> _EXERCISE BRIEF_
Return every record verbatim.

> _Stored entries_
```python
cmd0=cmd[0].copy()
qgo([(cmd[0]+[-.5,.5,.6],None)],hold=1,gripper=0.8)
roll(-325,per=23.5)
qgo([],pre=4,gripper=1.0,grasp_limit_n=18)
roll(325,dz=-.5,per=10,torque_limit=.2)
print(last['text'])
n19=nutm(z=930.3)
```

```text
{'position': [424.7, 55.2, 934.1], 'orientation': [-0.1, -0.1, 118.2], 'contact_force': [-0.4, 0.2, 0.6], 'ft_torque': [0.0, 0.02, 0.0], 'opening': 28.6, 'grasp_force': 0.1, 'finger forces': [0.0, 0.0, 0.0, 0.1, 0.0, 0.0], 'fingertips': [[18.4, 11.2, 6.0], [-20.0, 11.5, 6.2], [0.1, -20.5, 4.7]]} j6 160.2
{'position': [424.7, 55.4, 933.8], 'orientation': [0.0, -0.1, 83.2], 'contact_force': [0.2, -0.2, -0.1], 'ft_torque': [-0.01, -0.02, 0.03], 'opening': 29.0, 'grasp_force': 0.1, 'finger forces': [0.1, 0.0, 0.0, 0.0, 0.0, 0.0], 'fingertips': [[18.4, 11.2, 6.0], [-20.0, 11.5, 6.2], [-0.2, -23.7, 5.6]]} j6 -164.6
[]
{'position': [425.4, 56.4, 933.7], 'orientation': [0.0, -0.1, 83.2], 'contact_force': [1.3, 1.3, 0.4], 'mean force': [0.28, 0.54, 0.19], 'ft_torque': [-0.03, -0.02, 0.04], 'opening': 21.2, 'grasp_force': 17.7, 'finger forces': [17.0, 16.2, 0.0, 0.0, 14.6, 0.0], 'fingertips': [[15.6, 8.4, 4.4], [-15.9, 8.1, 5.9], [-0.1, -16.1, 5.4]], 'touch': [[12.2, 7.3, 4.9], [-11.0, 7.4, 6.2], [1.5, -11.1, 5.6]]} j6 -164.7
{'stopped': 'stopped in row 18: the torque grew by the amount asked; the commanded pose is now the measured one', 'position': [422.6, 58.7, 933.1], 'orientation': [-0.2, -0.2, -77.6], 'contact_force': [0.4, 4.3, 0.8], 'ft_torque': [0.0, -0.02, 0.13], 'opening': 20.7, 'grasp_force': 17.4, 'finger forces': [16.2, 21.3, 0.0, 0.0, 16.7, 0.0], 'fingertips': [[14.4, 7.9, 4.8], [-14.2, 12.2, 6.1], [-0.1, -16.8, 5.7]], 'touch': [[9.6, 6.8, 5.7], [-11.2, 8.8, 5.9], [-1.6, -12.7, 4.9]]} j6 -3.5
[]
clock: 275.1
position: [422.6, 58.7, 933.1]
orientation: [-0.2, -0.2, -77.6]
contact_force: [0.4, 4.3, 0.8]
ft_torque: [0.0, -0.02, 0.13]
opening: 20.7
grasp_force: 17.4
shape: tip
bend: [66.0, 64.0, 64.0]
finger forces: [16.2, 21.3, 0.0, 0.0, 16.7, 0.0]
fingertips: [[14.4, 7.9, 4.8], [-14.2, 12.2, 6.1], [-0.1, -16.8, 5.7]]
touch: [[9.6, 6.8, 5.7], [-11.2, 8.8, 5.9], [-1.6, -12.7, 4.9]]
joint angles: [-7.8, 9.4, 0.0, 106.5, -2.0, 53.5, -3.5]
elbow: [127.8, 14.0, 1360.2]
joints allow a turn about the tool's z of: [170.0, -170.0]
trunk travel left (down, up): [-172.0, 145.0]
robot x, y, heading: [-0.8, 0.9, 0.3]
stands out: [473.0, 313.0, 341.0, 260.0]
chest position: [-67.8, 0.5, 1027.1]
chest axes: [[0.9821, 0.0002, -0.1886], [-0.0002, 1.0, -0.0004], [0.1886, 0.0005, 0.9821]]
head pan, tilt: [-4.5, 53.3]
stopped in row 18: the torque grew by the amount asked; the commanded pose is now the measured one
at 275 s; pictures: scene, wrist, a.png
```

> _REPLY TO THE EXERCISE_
```python
cmd0=cmd[0].copy()
qgo([(cmd[0]+[-.5,.5,.6],None)],hold=1,gripper=0.8)
roll(-325,per=23.5)
qgo([],pre=4,gripper=1.0,grasp_limit_n=18)
roll(325,dz=-.5,per=10,torque_limit=.2)
print(last['text'])
n19=nutm(z=930.3)
```

```text
{'position': [424.7, 55.2, 934.1], 'orientation': [-0.1, -0.1, 118.2], 'contact_force': [-0.4, 0.2, 0.6], 'ft_torque': [0.0, 0.02, 0.0], 'opening': 28.6, 'grasp_force': 0.1, 'finger forces': [0.0, 0.0, 0.0, 0.1, 0.0, 0.0], 'fingertips': [[18.4, 11.2, 6.0], [-20.0, 11.5, 6.2], [0.1, -20.5, 4.7]]} j6 160.2
{'position': [424.7, 55.4, 933.8], 'orientation': [0.0, -0.1, 83.2], 'contact_force': [0.2, -0.2, -0.1], 'ft_torque': [-0.01, -0.02, 0.03], 'opening': 29.0, 'grasp_force': 0.1, 'finger forces': [0.1, 0.0, 0.0, 0.0, 0.0, 0.0], 'fingertips': [[18.4, 11.2, 6.0], [-20.0, 11.5, 6.2], [-0.2, -23.7, 5.6]]} j6 -164.6
[]
{'position': [425.4, 56.4, 933.7], 'orientation': [0.0, -0.1, 83.2], 'contact_force': [1.3, 1.3, 0.4], 'mean force': [0.28, 0.54, 0.19], 'ft_torque': [-0.03, -0.02, 0.04], 'opening': 21.2, 'grasp_force': 17.7, 'finger forces': [17.0, 16.2, 0.0, 0.0, 14.6, 0.0], 'fingertips': [[15.6, 8.4, 4.4], [-15.9, 8.1, 5.9], [-0.1, -16.1, 5.4]], 'touch': [[12.2, 7.3, 4.9], [-11.0, 7.4, 6.2], [1.5, -11.1, 5.6]]} j6 -164.7
{'stopped': 'stopped in row 18: the torque grew by the amount asked; the commanded pose is now the measured one', 'position': [422.6, 58.7, 933.1], 'orientation': [-0.2, -0.2, -77.6], 'contact_force': [0.4, 4.3, 0.8], 'ft_torque': [0.0, -0.02, 0.13], 'opening': 20.7, 'grasp_force': 17.4, 'finger forces': [16.2, 21.3, 0.0, 0.0, 16.7, 0.0], 'fingertips': [[14.4, 7.9, 4.8], [-14.2, 12.2, 6.1], [-0.1, -16.8, 5.7]], 'touch': [[9.6, 6.8, 5.7], [-11.2, 8.8, 5.9], [-1.6, -12.7, 4.9]]} j6 -3.5
[]
clock: 275.1
position: [422.6, 58.7, 933.1]
orientation: [-0.2, -0.2, -77.6]
contact_force: [0.4, 4.3, 0.8]
ft_torque: [0.0, -0.02, 0.13]
opening: 20.7
grasp_force: 17.4
shape: tip
bend: [66.0, 64.0, 64.0]
finger forces: [16.2, 21.3, 0.0, 0.0, 16.7, 0.0]
fingertips: [[14.4, 7.9, 4.8], [-14.2, 12.2, 6.1], [-0.1, -16.8, 5.7]]
touch: [[9.6, 6.8, 5.7], [-11.2, 8.8, 5.9], [-1.6, -12.7, 4.9]]
joint angles: [-7.8, 9.4, 0.0, 106.5, -2.0, 53.5, -3.5]
elbow: [127.8, 14.0, 1360.2]
joints allow a turn about the tool's z of: [170.0, -170.0]
trunk travel left (down, up): [-172.0, 145.0]
robot x, y, heading: [-0.8, 0.9, 0.3]
stands out: [473.0, 313.0, 341.0, 260.0]
chest position: [-67.8, 0.5, 1027.1]
chest axes: [[0.9821, 0.0002, -0.1886], [-0.0002, 1.0, -0.0004], [0.1886, 0.0005, 0.9821]]
head pan, tilt: [-4.5, 53.3]
stopped in row 18: the torque grew by the amount asked; the commanded pose is now the measured one
at 275 s; pictures: scene, wrist, a.png
```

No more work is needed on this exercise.